Working at NCEM’s TEAM I, the world’s most powerful electron microscope, Ercius, Alivisatos and their colleagues were able to image in situ the translational and rotational motions of individual nanoparticles of platinum that were less than two nanometers in diameter. Platinum nanoparticles were chosen because of their high electron scattering strength and because their detailed atomic structure is important for catalysis.
“Our earlier GLC studies of platinum nanocrystals showed that they grow by aggregation, resulting in complex structures that are not possible to determine by any previously developed method,” Ercius says. “Since SINGLE derives its 3D structures from images of individual nanoparticles rotating freely in solution, it enables the analysis of heterogeneous populations of potentially unordered nanoparticles that are synthesized in solution, thereby providing a means to understand the structure and stability of defects at the nanoscale.”

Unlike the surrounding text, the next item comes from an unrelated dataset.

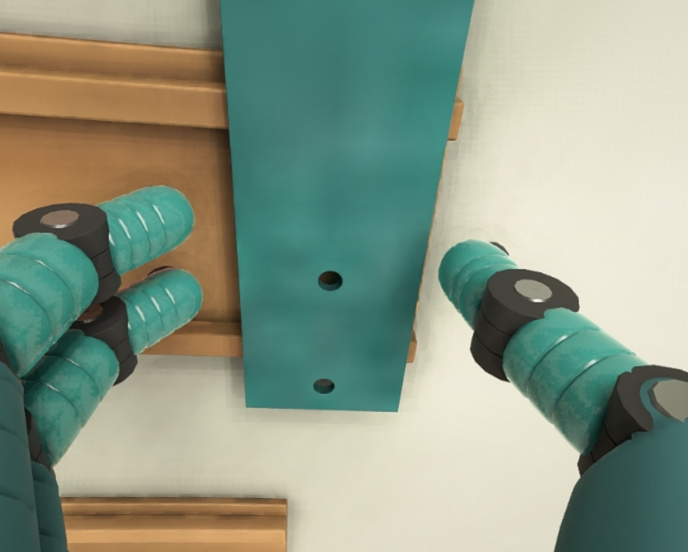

The next step for SINGLE is to recover a full 3D atomic resolution density map of colloidal nanoparticles using a more advanced camera installed on TEAM I that can provide 400 frames-per-second and better image quality.
“We plan to image defects in nanoparticles made from different materials, core shell particles, and also alloys made of two different atomic species,” Ercius says.
This research was primarily supported by the DOE Office of Science.